Un giorno, voglio che mi vedano, seduta proprio lì accanto a loro: io, la donna che ha dato loro la luce, che essi possono ringraziare per le loro belle gambe e per i loro bei capelli, me, la donna che li ha allattati per i primi mesi della loro vita, sopportando un seno delle dimensioni degne di quello delle stelle del porno, che piangevo quando li ho lasciati per le prime volte alla scuola materna, che ho respirato l’odore dei loro capelli dopo avergli fatto il bagnetto, quando leggo storie della buona notte, o quando ho violato la legge per eccesso di velocità perché ho dovuto correre per loro al pronto soccorso pediatrico nel bel mezzo della notte per infezioni dell’orecchio, groppa o rotavirus.

Sono ovunque nelle loro giovani vite, eppure sono poche le foto di me con loro. Un giorno io non sarò qui – e non so se questo accadrà domani o fra trenta o quaranta o cinquanta anni da adesso – ma voglio delle foto mie. Voglio che vedano il modo in cui li guardavo, che vedano quanto li amavo. Io non sono perfetta da guardare e non so amare perfettamente, ma sono perfettamente la loro madre.

Quando guardo le foto di mia madre, io non guardo la cellulite o capelli. Vedo i suoi occhi gentili, la sua bocca aperta, il sorriso gioioso, i suoi vestiti familiari. La madre che ricordo. Il corpo di mia madre è la nave che trasporta tutti i ricordi della mia infanzia. Ho sempre apprezzato il fatto che il suo stomaco fosse morbido, la sua pelle lentigginosa, le dita lunghe. Non mi importava che lei non avesse l’aspetto di una modella. Lei era la mia mamma.
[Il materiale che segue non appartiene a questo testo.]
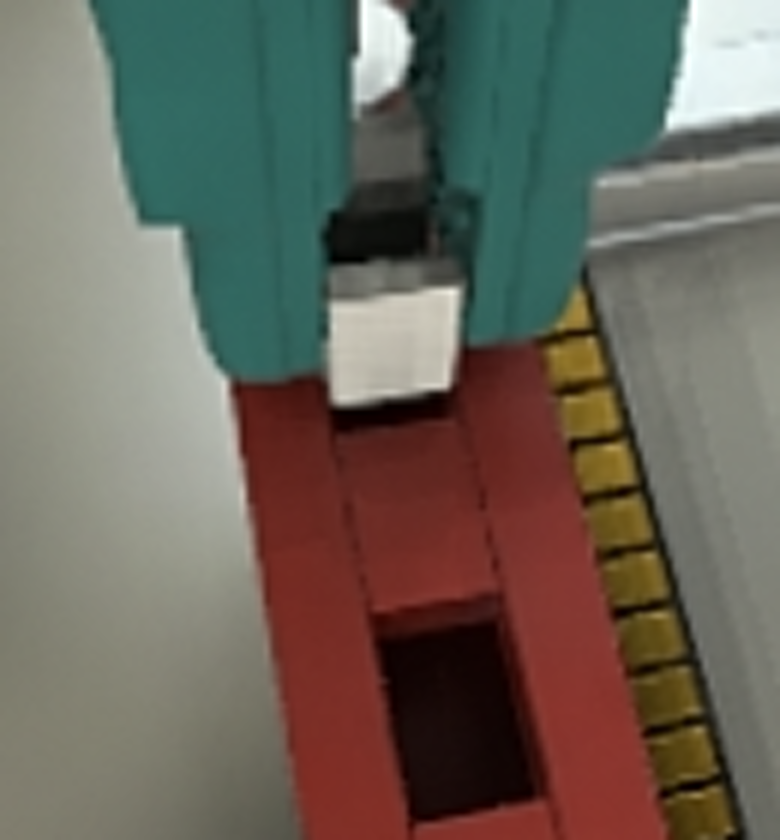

Così, quando tutto è detto e fatto, se non posso farlo per me stessa, voglio farlo per i miei figli. Voglio essere nella foto, per dare loro memoria visiva di me. Voglio che vedano quanto che sono qui, come se il mio corpo fosse avvolto intorno a loro in un abbraccio d’amore.

Ho così salvato la piccola pagina stampata con quattro quadrati di foto su di essa e le parole “I dolci 16 anni di Morgan”, scarabocchiato nella parte superiore con la data. Ci sono io, i capelli pettinati, ma non del tutto, il make-up minimale, la faccia più piena di quanto vorrei – una mano che tiene la testa di un bambino che dorme, e l’altro braccio  avvolto intorno al mio piccolo dolce bambino. Queste ultime cose sono tutte più importanti di quello che è il mio aspetto.